Besides, the director said Thursday, banning semi-automatic rifles and limiting the size of clips in efforts to avert firearm violence serve no practical purpose and only make millions of law-abiding gun owners feel like criminals.
In the same interview, Jezioro said he expects West Virginia to reap a bonanza a year from now when all the numbers are in on the Pittman-Robertson Act, considering the dramatic upswing in firearm and ammunition sales amid fear that the 2nd Amendment will be compromised by Congress and the Obama administration.
Already, on Capitol Hill, anti-gun senators are pushing legislation that would either ban the ownership of so-called “assault rifles” outright, or limit the capacity of clips to no more than 10 rounds. The frenzy was ignited by the slayings of 20 children and six adults at Sandy Hook Elementary School in Newtown, Conn. in December.
“You can change a clip simply by pushing a button on the side of the gun,” Jezioro said.
“That clip falls out and you stick another one in. Probably 2 seconds.
“I seriously think we’re putting too much emphasis on the gun and not enough emphasis on the individual that’s doing the shooting — the shooter, the killer. We have to figure out a way to identify these people and when we identify them, do something about it. Identify them before they get a gun.”
Outlawing specific types of firearms — such as reviving the ban on semi-automatic rifles as in 1994 — is no answer to mass violence, Jezioro said.
“If you limit the firearm, and the person is simply of the mind that they want to kill as many people as they can, they’re going to find a way, whether it’s with a bomb, or run over them in a crowd, or whatever,” the DNR director said.
“Especially in Newtown — and others — when the shooter is willing to die, they become like a suicide bomber, and they’re extremely hard to stop because they’re willing to give up their life to accomplish this deed of murdering innocent people.”
Jezioro said a more practical approach is to improve mental health awareness and treatment so that signs of disorder are detected in time.
“How can we identify these people?” he asked.
“Can it be done in grade school? Do we see signs? Do we realize there’s something wrong and not get these people help? That’s where it has to start. Identify the people that have these traits or characteristics that may lead them to turn to some sort of mass murder.”
Gun talk has not only generated sales at shops but an outcry from such groups as the National Rifle Association that further restrictions would penalize millions of law-abiding gun owners in reaction to a violent few.
“That’s the fallacy of the whole damn thing, when you’re talking about banning this gun, or banning the ammunition,” Jezioro said.
“Explain this to me, how a guy who has made up his mind that he’s going to kill a bunch of people and he knows that’s wrong.

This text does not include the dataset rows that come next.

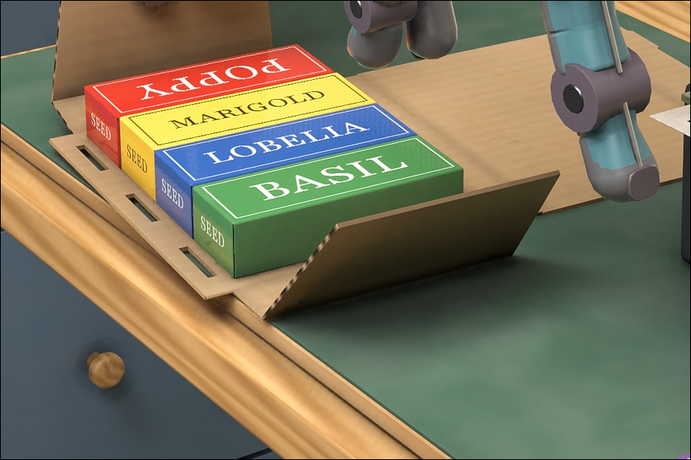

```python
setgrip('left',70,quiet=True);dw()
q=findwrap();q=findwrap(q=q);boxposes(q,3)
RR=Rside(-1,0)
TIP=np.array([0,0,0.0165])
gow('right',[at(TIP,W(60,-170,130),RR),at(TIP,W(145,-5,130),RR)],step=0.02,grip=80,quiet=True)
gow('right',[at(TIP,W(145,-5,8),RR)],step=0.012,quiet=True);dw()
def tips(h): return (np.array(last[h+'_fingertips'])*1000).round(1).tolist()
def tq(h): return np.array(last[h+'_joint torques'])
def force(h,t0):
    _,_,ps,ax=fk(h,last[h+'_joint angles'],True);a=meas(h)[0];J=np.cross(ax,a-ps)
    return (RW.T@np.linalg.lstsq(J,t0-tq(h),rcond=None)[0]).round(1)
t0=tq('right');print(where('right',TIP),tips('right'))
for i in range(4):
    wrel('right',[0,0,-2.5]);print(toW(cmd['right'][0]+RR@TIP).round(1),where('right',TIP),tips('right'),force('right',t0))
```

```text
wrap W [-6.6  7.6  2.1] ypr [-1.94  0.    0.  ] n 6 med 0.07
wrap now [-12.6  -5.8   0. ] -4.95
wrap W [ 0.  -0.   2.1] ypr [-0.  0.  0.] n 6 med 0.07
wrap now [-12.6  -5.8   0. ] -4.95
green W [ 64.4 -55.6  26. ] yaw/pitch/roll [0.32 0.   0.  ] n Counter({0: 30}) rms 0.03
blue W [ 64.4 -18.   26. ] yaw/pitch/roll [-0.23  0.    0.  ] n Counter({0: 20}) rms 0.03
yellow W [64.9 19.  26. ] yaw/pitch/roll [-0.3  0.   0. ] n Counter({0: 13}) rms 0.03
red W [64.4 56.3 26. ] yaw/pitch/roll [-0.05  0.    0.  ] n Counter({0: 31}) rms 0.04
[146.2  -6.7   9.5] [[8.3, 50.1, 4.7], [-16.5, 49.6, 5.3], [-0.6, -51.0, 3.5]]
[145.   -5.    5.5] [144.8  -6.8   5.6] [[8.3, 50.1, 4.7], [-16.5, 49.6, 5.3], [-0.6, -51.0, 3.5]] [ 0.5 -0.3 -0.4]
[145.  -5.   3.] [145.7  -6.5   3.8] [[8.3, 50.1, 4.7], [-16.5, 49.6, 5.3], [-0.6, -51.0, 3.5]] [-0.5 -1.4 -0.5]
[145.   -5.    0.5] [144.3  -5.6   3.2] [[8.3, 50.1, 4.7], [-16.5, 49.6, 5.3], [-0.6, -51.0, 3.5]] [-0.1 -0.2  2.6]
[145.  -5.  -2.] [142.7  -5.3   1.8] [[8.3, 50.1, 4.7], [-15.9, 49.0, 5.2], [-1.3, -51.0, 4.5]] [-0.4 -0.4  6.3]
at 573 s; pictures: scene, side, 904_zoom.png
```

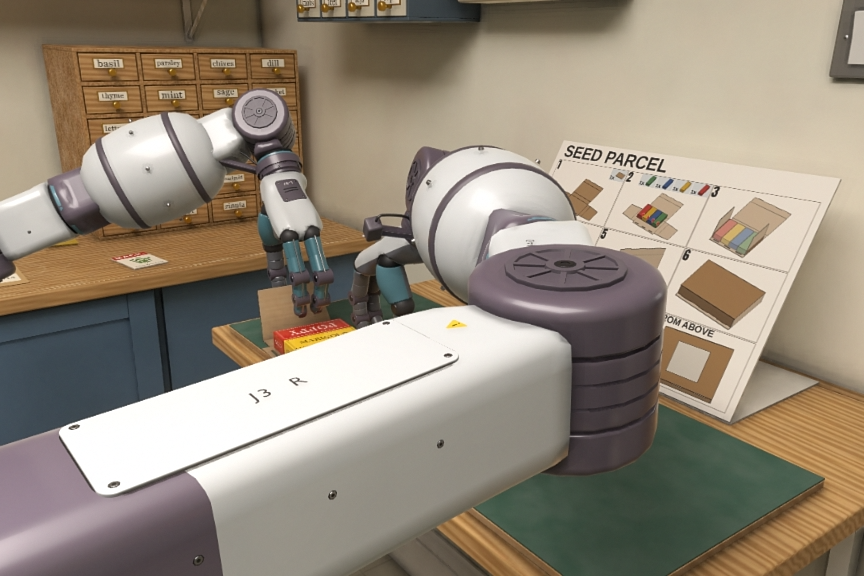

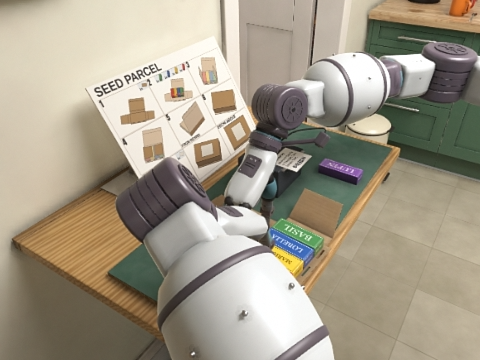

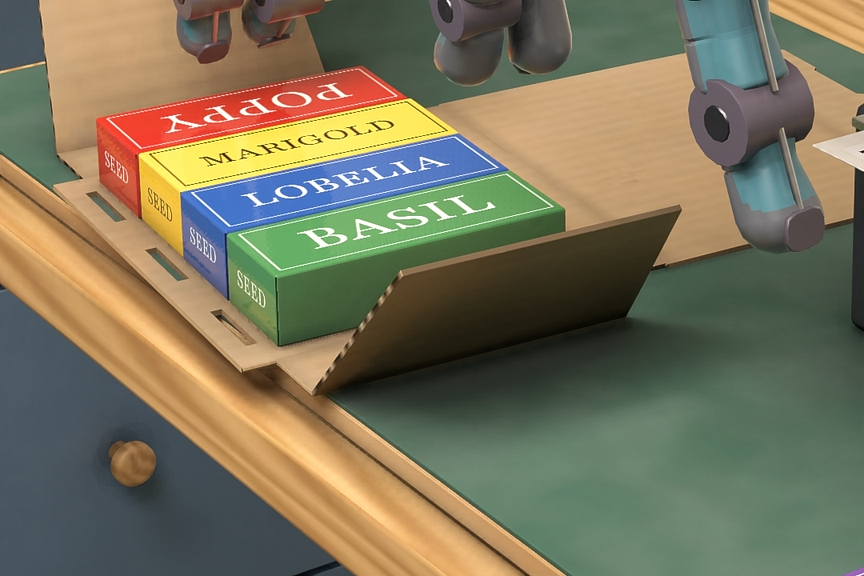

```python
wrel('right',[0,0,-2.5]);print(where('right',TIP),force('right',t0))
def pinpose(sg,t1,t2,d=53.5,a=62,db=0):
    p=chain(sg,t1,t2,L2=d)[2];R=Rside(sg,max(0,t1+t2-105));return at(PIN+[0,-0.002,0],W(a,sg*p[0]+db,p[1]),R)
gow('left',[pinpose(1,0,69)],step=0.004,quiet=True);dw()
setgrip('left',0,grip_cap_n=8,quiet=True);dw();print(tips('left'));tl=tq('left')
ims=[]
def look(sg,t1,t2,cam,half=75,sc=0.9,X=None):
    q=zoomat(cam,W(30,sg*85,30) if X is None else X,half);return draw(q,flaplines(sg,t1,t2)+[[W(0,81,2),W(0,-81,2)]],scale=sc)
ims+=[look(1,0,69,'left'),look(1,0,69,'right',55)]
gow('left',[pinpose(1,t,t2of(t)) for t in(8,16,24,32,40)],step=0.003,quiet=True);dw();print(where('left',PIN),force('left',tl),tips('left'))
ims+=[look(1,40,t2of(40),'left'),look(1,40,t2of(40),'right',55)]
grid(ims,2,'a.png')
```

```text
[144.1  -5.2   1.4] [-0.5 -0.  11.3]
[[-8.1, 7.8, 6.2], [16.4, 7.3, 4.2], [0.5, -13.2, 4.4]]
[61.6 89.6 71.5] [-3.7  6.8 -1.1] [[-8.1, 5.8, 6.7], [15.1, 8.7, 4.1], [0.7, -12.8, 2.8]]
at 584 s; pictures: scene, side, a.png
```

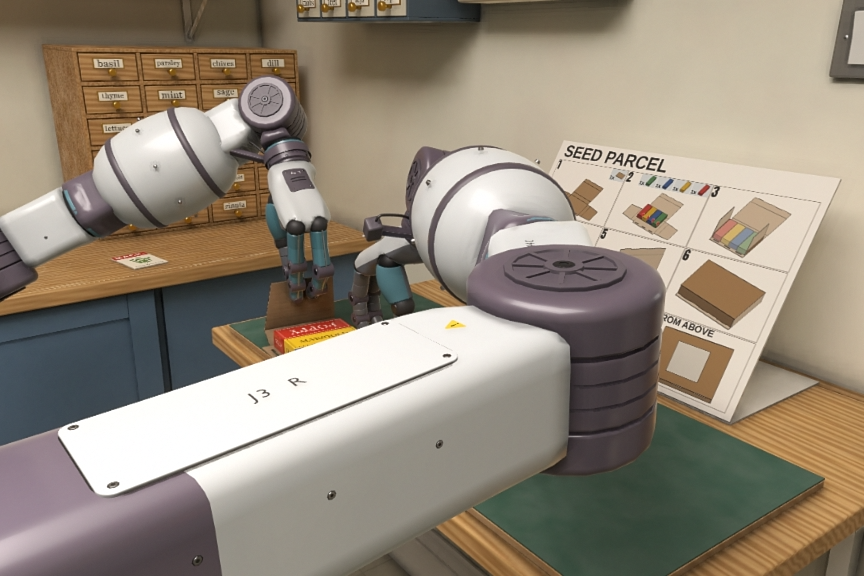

That’s murder. Why would he be concerned about breaking the law of having an illegal gun or a clip with too many shells in it? That makes no sense.”
In reality, he said, such regulations would frustrate law-abiding citizens who enjoy target shooting, when, in fact, no one can prevent murderers from violent episodes with laws.
“You can’t eliminate them,” he said. “They’re always going to be there.
“Maybe a gun is a convenient tool for them. But if that convenience is taken away from them, they’ll find other methods. We know that a whole lot of domestic violence we have in this country is caused by alcohol. We know that a whole lot of drunk drivers are out there on the highways and they kill people every year.
“But there’s no attempt to make people register when they go down to buy a fifth of whiskey, or a do a background check to see if they’ve had a DUI.”
The jury is out on the size of a windfall West Virginia can expect under the federal Pittman-Robertson Act, which collects an 11 percent excise tax on the sale of firearms and ammunition, and turns it over to the states via the Department of Interior.
Allocation is based on the number of hunting licenses sold in each state.
A spot check found that ammo inventories are depleted out of fear that President Obama will use executive orders and rally supporters in Congress to crack down on private gun owners.
“Dealers are telling us they just can’t get it (ammo) from the warehouses,” Jezioro said.
“Manufacturers aren’t putting it out fast enough. It’s created quite a phenomenon.”
And that covers a wide array of ammo, from .223 to the simple .22-caliber rounds, he noted.
Such sales spiral upward quickly when any effort comes to either impose more restrictions or, as some have urged, a higher tax to discourage sales.
“What that does, of course, is generate a panic among law-abiding people out there,” Jezioro said.
“They rush out to buy all they can and put it away.”